American baseball player (1920–2010)

Eugene Victor Hermanski (May 11, 1920 – August 9, 2010) was an American Major League Baseball outfielder. A native of Pittsfield, Massachusetts, he attended Seton Hall University.

Signed by the Philadelphia Athletics as an amateur free agent in 1939, Hermanski made his Major League Baseball debut with the Brooklyn Dodgers on August 14, 1943, and appeared in his final game on September 22, 1953.

The Salem (Massachusetts) Evening News, reported on August 8, 1943, that the then-22-year-old outfielder, recently released from the USCG Salem Air Station in order to enlist in the USN's V-5 Aviation Training Program, was expected to use a month-long break to play for the Brooklyn Dodgers. "Hermanski hit a homer and two triples in an exhibition game with the Red Sox and poled out a homer and a double in a contest with the Braves."

When Hermanski played for the Brooklyn Dodgers along with Jackie Robinson, he demonstrated he was a great teammate by suggesting that all of the players stand in solidarity by wearing No. 42 to confuse potential snipers who were said to be out to kill Robinson because he had broken the color barrier.

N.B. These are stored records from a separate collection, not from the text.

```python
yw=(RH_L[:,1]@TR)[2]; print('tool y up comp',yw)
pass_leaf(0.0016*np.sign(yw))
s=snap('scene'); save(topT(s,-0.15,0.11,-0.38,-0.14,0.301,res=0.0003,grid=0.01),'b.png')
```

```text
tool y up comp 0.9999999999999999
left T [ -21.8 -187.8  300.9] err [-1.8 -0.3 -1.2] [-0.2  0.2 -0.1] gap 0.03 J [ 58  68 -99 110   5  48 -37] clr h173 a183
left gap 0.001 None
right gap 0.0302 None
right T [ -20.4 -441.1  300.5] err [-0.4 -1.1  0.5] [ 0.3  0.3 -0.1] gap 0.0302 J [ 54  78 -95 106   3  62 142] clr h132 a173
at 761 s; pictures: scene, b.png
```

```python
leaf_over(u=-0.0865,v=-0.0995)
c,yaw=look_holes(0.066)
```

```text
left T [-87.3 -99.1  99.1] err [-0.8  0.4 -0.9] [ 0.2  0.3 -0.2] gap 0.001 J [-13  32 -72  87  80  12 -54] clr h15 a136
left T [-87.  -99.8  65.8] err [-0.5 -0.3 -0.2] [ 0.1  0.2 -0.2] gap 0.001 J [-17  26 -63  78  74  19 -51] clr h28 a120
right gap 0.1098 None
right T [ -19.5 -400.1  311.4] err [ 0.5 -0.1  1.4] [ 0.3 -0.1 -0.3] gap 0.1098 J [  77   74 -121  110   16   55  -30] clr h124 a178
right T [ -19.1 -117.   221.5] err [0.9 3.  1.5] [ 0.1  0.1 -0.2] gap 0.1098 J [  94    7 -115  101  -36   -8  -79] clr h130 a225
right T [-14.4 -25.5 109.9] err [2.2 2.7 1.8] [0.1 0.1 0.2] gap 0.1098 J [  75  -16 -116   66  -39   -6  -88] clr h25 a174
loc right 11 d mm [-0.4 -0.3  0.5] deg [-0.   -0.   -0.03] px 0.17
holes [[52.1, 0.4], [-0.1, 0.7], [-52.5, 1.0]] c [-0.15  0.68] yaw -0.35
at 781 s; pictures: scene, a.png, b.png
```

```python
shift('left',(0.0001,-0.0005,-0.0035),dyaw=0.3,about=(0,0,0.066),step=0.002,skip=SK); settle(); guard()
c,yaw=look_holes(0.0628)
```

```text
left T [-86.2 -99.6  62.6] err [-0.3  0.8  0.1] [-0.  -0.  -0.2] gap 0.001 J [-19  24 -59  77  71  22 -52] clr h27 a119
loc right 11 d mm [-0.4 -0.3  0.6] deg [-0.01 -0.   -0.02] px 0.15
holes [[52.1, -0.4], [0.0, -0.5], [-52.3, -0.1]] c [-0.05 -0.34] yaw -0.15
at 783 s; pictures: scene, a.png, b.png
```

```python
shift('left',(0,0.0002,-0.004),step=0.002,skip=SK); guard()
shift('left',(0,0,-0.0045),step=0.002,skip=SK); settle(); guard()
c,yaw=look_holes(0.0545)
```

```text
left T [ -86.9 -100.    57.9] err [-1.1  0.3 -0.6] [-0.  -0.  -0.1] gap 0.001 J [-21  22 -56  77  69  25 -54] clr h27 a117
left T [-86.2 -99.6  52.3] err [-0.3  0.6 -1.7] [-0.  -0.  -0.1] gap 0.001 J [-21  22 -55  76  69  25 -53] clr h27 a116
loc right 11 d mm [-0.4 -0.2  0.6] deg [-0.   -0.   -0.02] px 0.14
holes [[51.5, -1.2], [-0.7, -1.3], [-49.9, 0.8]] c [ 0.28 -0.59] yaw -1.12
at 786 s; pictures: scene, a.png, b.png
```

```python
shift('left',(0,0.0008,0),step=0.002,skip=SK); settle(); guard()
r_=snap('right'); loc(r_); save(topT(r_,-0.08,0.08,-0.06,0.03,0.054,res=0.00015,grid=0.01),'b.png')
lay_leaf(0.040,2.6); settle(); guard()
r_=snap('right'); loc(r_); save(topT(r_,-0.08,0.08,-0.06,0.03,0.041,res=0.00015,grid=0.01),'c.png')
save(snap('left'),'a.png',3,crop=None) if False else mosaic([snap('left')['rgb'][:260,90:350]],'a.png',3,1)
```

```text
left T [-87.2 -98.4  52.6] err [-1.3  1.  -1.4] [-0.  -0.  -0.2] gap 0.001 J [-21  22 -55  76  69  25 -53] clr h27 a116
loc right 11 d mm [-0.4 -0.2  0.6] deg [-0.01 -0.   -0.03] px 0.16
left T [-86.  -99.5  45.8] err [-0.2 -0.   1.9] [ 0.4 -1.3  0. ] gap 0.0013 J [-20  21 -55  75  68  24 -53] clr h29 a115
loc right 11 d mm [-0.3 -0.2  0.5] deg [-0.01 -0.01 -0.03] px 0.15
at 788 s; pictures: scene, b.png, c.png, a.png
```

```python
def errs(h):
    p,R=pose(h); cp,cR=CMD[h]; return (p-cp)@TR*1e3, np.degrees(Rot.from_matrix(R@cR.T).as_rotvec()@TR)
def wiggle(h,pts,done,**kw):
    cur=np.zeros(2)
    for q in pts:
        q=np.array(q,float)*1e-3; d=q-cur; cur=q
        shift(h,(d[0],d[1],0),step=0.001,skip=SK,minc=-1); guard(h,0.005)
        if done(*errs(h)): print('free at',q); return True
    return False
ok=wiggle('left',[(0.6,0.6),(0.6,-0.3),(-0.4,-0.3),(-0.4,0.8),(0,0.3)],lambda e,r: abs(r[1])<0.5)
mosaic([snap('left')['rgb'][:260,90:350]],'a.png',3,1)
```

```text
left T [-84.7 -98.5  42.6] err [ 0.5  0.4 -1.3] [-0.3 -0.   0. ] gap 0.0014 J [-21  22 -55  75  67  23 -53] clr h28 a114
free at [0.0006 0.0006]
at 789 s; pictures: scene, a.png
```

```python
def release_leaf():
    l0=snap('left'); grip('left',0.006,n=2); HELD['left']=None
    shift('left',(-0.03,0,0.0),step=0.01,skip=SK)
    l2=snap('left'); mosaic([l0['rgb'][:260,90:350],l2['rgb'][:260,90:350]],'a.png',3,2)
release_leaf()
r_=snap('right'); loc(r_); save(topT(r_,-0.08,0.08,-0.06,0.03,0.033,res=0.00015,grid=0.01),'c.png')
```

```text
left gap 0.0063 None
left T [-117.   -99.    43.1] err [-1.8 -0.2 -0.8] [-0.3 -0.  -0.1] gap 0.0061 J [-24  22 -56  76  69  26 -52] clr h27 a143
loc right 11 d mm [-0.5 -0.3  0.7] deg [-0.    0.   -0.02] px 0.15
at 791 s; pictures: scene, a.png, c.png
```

Hermanski died in Homosassa Springs, Florida, at the age of 90.

==Career statistics==
In a 739 game major league career spanning nine seasons, Hermanski posted a .272 batting average (533-for-1960) with 276 runs, 46 home runs and 259 RBI. Playing primarily left and right field, he recorded a .977 fielding percentage. In two World Series (1947 & '49), he hit .219 (7-for-32) with 5 runs and 3 RBI.